Ce qui a été signé le 4 août
Cinq semaines après avoir introduit Bending Spoons au Nasdaq, Luca Ferrari a signé à Milan un accord définitif pour racheter Airtable. Les termes publiés le 4 août fixent la valeur d'entreprise à 1,285 milliard de dollars et la valeur implicite des actions à environ 2,25 milliards, intégralement en numéraire. Airtable déclare des revenus récurrents annuels d'environ 480 millions de dollars à juin 2026, en hausse de plus de 20 pour cent sur un an, répartis sur plus de 500.000 organisations dont 80 pour cent des Fortune 100. La clôture est attendue cette année, sous réserve des autorisations réglementaires requises et des conditions usuelles.
C'est la première acquisition du groupe depuis la cotation, et elle rejoint un portefeuille qui compte déjà AOL, Brightcove, Eventbrite, Evernote, Harvest, komoot, Remini, StreamYard, Vimeo et WeTransfer. AOL est entrée en janvier 2026 et Eventbrite en mars. Howie Liu, cofondateur d'Airtable en 2013, présente l'opération comme les moyens nécessaires pour bâtir une plateforme nativement tournée vers l'intelligence artificielle. C'est la lecture du vendeur et elle peut être sincère. Ce n'est pas le chiffre à lire.
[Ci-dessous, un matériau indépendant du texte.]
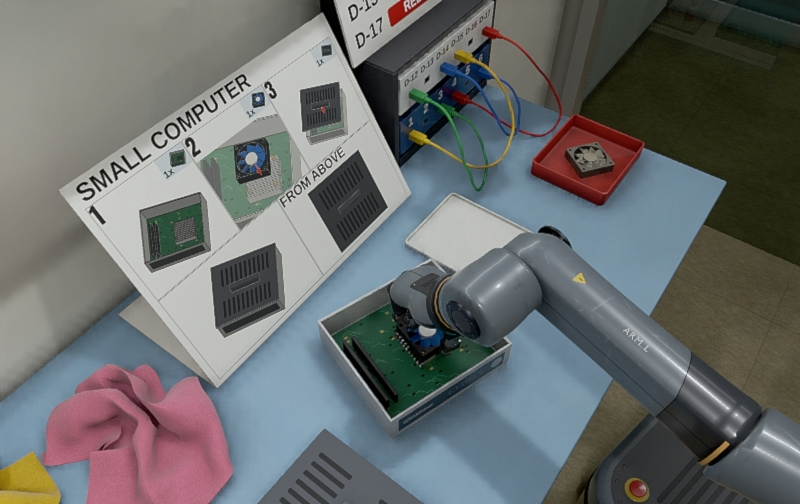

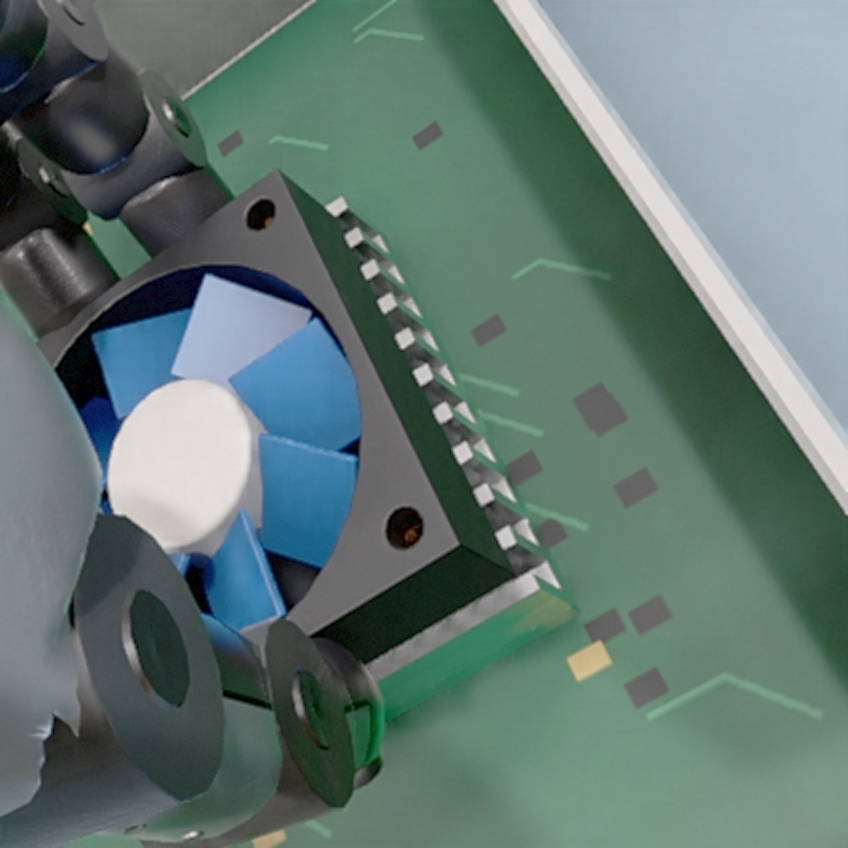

Le multiple est la prévision
Divisez la valeur d'entreprise par les revenus récurrents et vous obtenez 2,68. Une société logicielle qui croît de plus de 20 pour cent par an, avec quatre cinquièmes des Fortune 100 à son actif, ne change pas de mains à 2,7 fois ses revenus parce que l'acheteur espère la démultiplier. Ce multiple est celui que paie un acquéreur lorsque l'actif acheté est la base installée et non la courbe de croissance, et lorsque le plan consiste à relever le rendement des clients déjà présents plutôt qu'à en conquérir de nouveaux.
Bending Spoons n'a jamais caché que c'était le modèle. Le groupe est passé d'une perte de 112 millions de dollars au premier trimestre 2025 à un bénéfice de 27,5 millions au même trimestre 2026, en resserrant la monétisation de ses marques. Les utilisateurs d'Evernote en connaissent la forme. Si vos opérations tournent sur Airtable, la lecture honnête de 2,7 fois les revenus est que votre compte est désormais une ligne de rendement dans le modèle de quelqu'un, et ce rendement doit venir de quelque part. Cela vaut pour une PME française de trente licences comme pour un grand groupe.
Près d'un milliard du prix est l'argent d'Airtable
L'écart entre les deux chiffres publiés mérite qu'on s'y arrête. Une valeur des actions d'environ 2,25 milliards de dollars face à une valeur d'entreprise de 1,285 milliard implique près de 965 millions de dollars de trésorerie nette au bilan d'Airtable. Dit simplement, environ deux cinquièmes du prix affiché sont la trésorerie d'Airtable rendue aux actionnaires d'Airtable. L'entreprise elle-même est achetée pour 1,285 milliard.
Cette trésorerie explique aussi que l'opération soit soutenable si peu après l'introduction en bourse. Bending Spoons a obtenu une facilité de prêt de 500 millions d'euros garantie par SACE, l'agence italienne de crédit à l'exportation, selon un document daté du 28 juillet 2026. Un acheteur qui finance en partie avec le bilan de la cible et en partie avec de la dette garantie par un crédit export a un calendrier de retour. Les calendriers de retour finissent dans les grilles tarifaires.
Votre levier expire avec l'examen des autorités
L'examen réglementaire est la seule raison pour laquelle rien ne change ce mois-ci, et c'est un cadeau avec une date de péremption. Jusqu'à la clôture, Airtable vend encore à ses conditions et souhaite transmettre des chiffres de renouvellement propres. Demandez dès maintenant, par écrit, un tarif à deux ou trois ans avec un plafond explicite sur les hausses par utilisateur et sur tout déplacement de fonctions entre les paliers. Un éditeur qui va changer de mains signe avec une bonne volonté inhabituelle une clause que son acquéreur héritera.
Faites en parallèle le travail ingrat. Recensez chaque base dont dépend un processus réel et exportez-la en CSV ou en sauvegarde de base de données lisible sans Airtable. Vérifiez quelles automatisations appellent l'API et notez celles qui casseraient si les limites se durcissaient. Exigez aussi la clause de réversibilité que les acheteurs français savent réclamer, car elle est précisément ce qui rend un départ possible. Rien de tout cela ne prédit qu'Airtable se dégradera: c'est ce qui sépare rester par choix de rester par contrainte.